他收起枪,脱下自己的外套,轻轻披在她肩上。布料接触到她肌肤的瞬间,她微微颤抖了一下,不是因为冷,而是因为久违的人体温度。

「我答应妳。」他说,声音低而坚定,「这里是我们的方舟。我会重启发电机与负压系统,妳住在隔离病房,我住在操作区。所有研究都经过妳同意,所有数据都由我们共同决定要不要公开。没有议会,没有维克多,只有我们。」

伊莉丝握紧了那件还带着他体温的外套,指尖陷进布料里。她低下头,银白的发丝遮住表情,却遮不住她颈后泛起的薄红。三年来第一次,有人把她当成人,而不是样本。

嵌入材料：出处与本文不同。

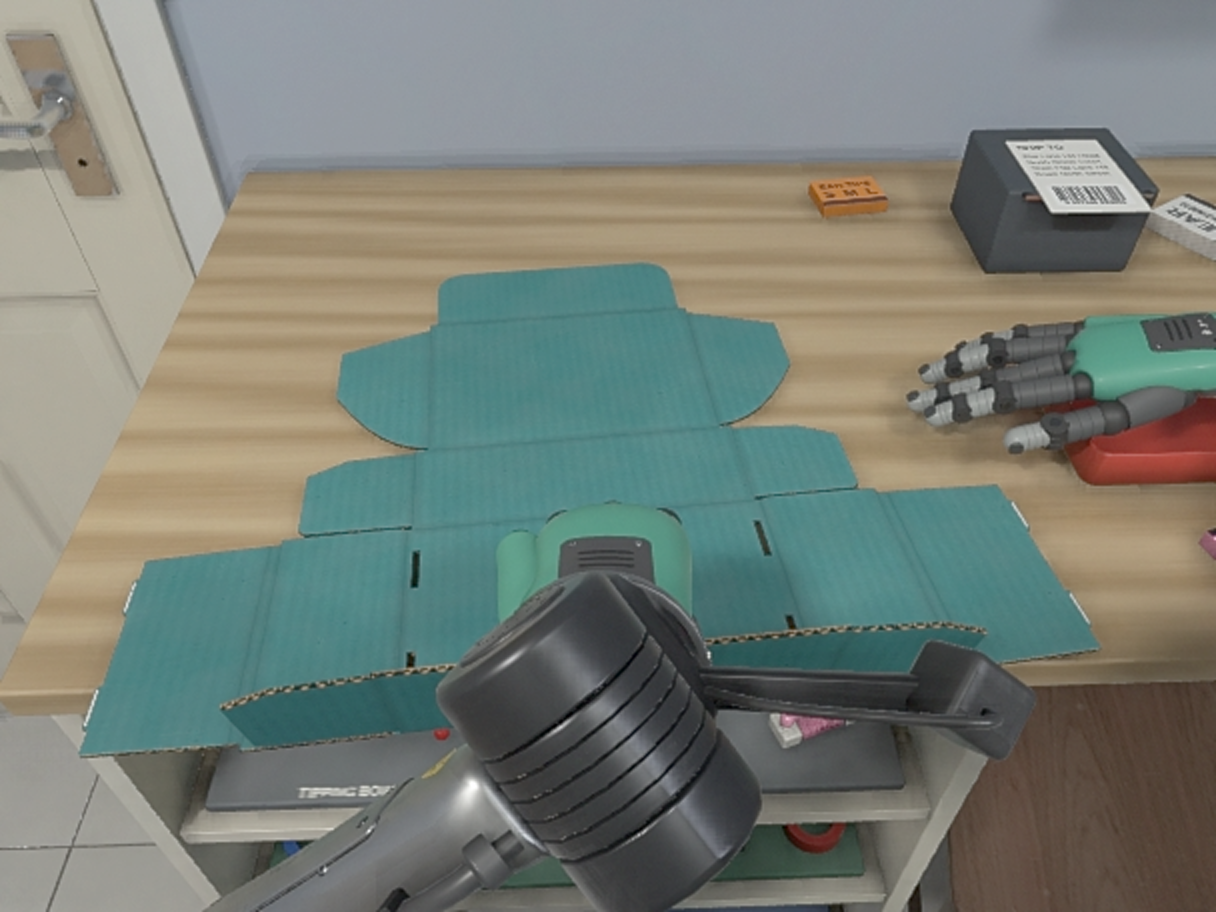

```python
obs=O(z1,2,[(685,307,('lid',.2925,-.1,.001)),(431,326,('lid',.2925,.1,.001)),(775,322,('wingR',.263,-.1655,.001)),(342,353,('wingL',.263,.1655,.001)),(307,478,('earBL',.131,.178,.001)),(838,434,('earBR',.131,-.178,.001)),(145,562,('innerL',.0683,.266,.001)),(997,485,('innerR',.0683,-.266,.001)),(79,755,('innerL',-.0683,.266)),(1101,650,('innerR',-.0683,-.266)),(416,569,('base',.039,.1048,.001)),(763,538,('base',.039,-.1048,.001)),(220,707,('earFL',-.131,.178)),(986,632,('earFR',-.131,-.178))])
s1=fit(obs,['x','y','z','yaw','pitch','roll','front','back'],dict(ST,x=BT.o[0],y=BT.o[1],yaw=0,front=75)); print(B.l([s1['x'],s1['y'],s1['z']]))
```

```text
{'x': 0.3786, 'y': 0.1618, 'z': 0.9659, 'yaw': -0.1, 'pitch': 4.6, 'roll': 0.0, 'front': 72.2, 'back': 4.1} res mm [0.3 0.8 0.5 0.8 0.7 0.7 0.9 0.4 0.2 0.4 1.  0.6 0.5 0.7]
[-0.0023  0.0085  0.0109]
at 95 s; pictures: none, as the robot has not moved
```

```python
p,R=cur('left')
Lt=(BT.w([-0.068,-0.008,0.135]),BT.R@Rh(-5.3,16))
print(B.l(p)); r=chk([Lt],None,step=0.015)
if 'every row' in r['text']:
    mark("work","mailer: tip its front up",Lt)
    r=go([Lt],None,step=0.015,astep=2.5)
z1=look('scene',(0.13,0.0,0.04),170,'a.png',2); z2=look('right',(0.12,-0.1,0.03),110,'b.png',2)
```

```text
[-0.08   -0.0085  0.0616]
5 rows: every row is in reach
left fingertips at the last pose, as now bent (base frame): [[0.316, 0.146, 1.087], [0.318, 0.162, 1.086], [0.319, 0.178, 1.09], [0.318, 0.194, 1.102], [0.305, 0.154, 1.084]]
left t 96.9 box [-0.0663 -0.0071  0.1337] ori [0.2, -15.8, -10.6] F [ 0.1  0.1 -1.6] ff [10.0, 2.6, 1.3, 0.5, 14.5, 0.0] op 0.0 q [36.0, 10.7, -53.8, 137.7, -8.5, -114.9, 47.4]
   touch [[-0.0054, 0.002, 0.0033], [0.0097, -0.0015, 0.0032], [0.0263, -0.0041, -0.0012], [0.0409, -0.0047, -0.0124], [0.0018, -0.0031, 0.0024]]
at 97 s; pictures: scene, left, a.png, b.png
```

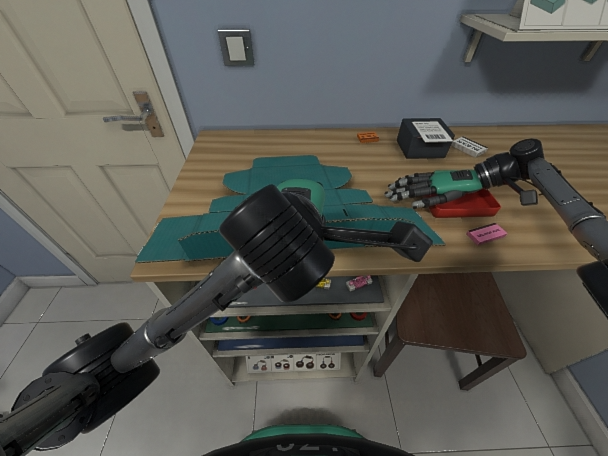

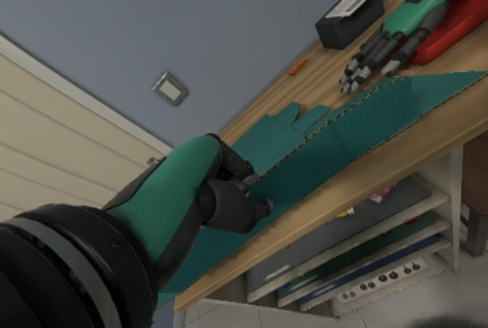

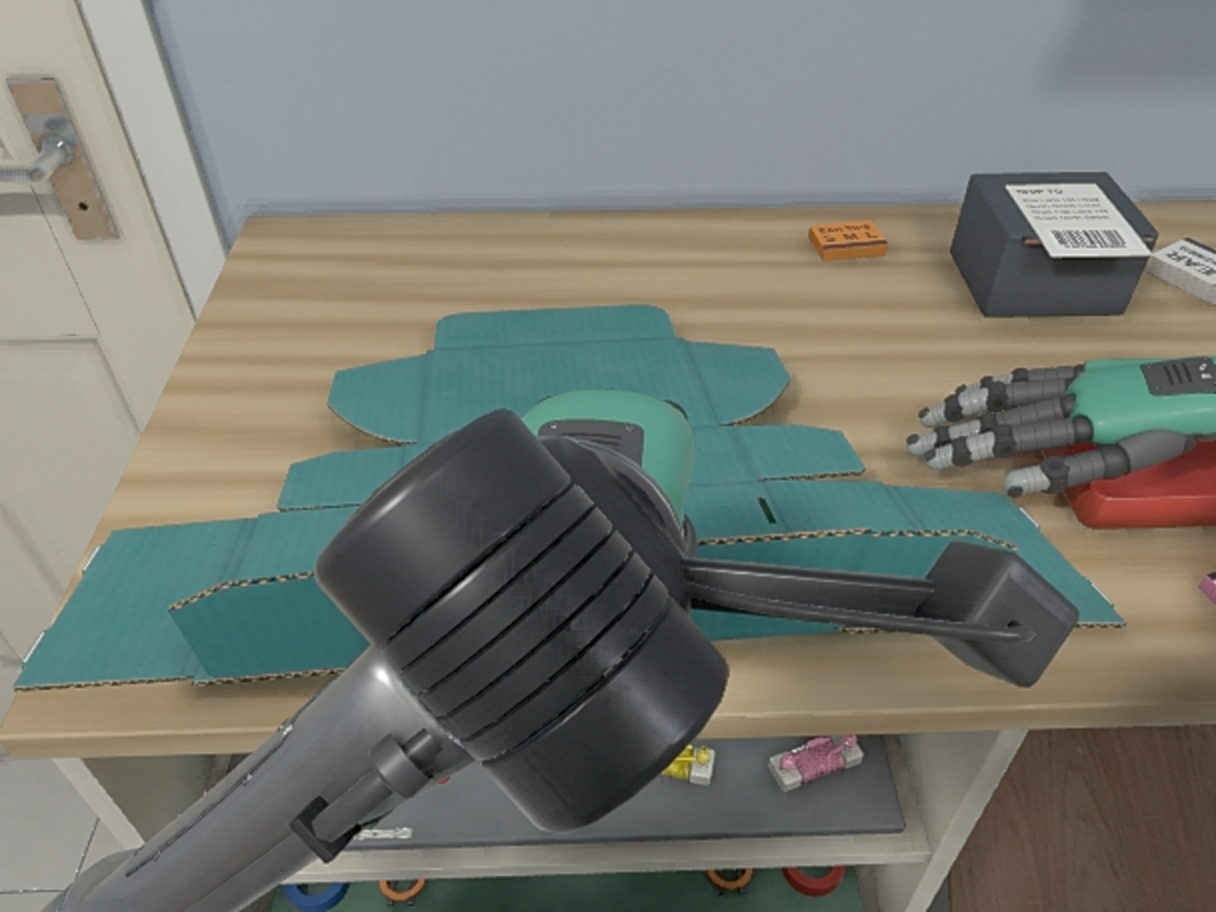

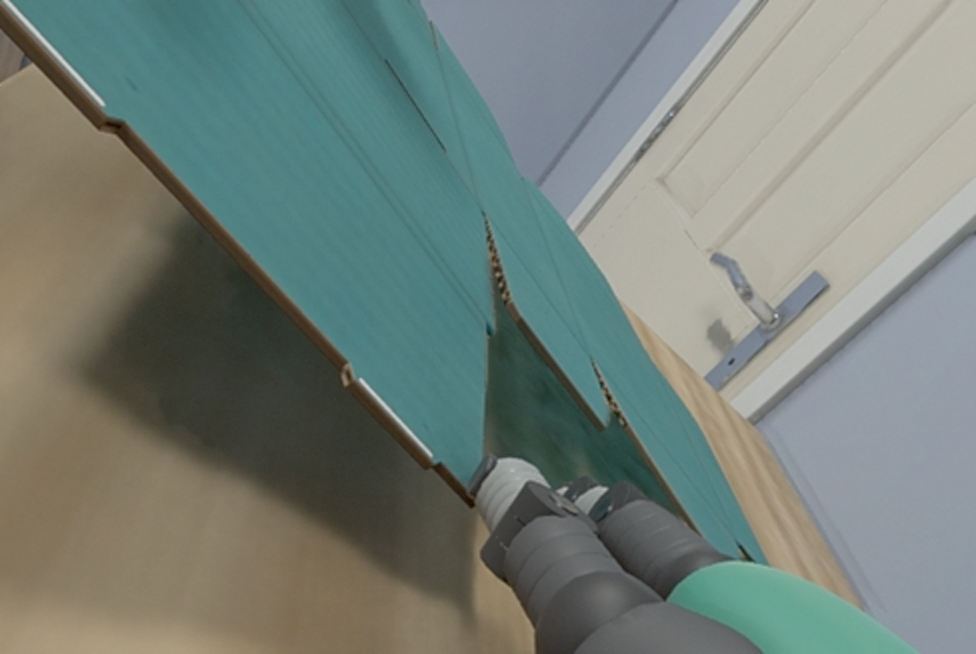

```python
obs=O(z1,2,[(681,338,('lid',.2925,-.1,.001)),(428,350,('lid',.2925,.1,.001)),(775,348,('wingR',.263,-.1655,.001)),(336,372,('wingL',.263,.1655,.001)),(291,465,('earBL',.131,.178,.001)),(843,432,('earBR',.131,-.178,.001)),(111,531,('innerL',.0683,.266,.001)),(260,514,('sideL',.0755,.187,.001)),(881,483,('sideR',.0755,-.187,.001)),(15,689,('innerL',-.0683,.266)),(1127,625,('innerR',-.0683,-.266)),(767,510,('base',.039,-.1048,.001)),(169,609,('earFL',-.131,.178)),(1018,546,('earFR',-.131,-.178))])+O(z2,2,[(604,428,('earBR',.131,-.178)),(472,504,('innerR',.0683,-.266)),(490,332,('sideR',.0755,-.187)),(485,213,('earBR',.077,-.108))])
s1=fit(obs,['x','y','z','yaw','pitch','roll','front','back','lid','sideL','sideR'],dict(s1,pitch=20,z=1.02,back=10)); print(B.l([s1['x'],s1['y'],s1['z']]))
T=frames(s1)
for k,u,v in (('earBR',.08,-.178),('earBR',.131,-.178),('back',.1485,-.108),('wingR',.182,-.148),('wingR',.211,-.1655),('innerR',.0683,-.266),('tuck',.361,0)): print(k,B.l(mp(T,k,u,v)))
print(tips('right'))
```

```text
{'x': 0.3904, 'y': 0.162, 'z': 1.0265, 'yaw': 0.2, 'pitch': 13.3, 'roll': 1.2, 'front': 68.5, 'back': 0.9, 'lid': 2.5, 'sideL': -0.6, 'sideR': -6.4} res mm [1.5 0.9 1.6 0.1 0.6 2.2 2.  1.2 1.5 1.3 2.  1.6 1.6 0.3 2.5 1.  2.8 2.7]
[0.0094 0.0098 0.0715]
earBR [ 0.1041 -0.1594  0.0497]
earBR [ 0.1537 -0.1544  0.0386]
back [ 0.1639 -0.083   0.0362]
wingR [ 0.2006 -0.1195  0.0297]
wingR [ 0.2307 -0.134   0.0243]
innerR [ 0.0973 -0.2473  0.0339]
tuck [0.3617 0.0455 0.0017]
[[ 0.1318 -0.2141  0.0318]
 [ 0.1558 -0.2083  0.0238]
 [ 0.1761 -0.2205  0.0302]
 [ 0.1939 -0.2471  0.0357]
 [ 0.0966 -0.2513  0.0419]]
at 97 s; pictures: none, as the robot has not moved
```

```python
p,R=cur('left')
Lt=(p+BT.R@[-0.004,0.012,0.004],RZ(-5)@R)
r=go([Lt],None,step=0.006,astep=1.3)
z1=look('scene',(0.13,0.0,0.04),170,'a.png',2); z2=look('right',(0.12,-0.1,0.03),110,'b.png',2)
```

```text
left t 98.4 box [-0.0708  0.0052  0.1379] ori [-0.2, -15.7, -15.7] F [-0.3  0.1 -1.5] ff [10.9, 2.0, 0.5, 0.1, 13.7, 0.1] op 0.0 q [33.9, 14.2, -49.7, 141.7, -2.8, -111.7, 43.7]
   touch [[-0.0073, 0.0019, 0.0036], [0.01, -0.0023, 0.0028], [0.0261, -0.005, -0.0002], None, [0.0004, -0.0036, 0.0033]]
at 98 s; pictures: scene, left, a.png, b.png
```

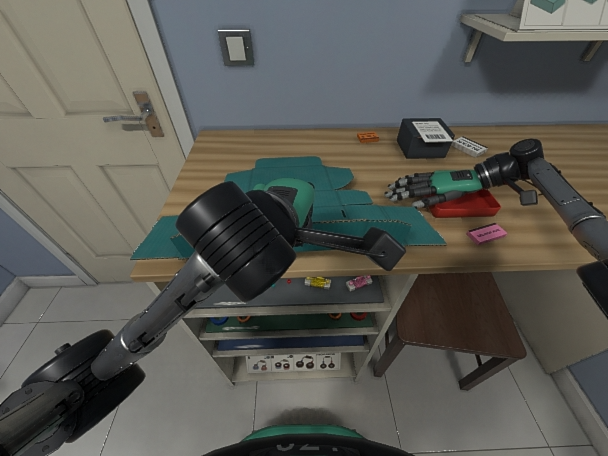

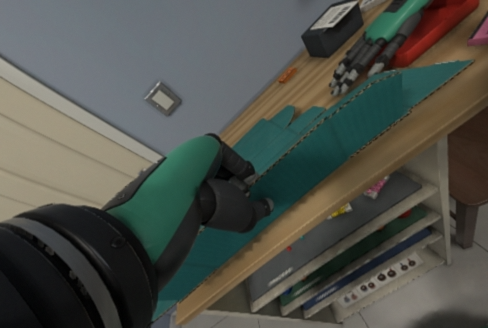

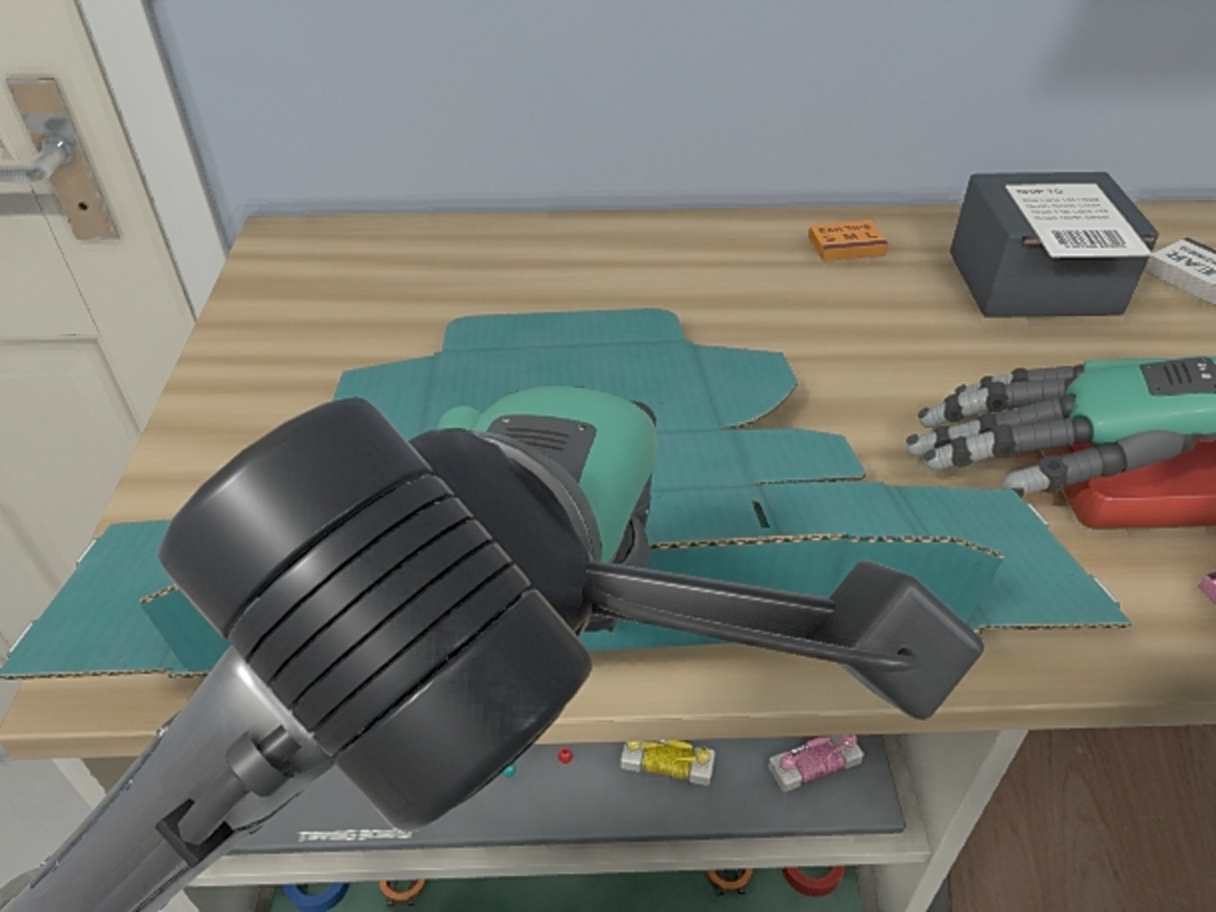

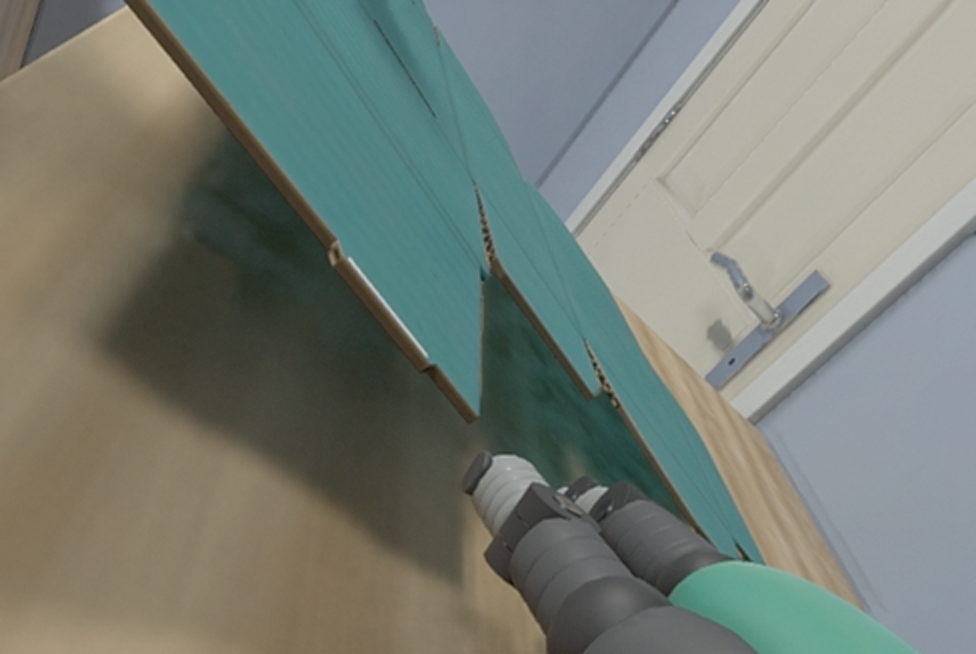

艾德里安将那滴血滴在快筛片上,试剂迅速变色,三条线同时显现,那是最高等级的阳性,却又带着不寻常的金色边缘,共生体的标记。他将快筛片收进密封袋,心里同时涌起恐惧与狂喜。恐惧的是她确实是最危险的感染源,狂喜的是,她的血液里可能就藏着让世界逆转的方程式。

他站起身,走向墙角的配电箱,转动手轮,重启那台沉睡三年的柴油发电机。机器发出沉重的咳嗽声,火花在黑暗中跳动,几秒后,头顶的备用灯一盏接一盏亮起,嗡鸣声充满整个地下三层。负压系统的风扇开始转动,带起一阵微风,吹动了伊莉丝的长发。

灯光下,她的脸清晰起来。依旧是那个天才少女的轮廓,只是多了几分非人的艳色,绯红的眼眸在灯光下不再发光,却更显得深邃。她擡头看他,嘴唇动了动,像是想说什么,却又因为共鸣传来的、他心中那份压抑多年的自责与温柔而停住。

两人的视线在新亮起的灯光中交会,隔着一条走道的距离,却像是隔着三年生死的鸿沟。禁忌的同居就此展开,而门外的藤蔓深处,远方传来了一声游荡者含糊而悠长的嘶吼,回荡在废弃的园区上空,提醒着他们,这座方舟并不安全。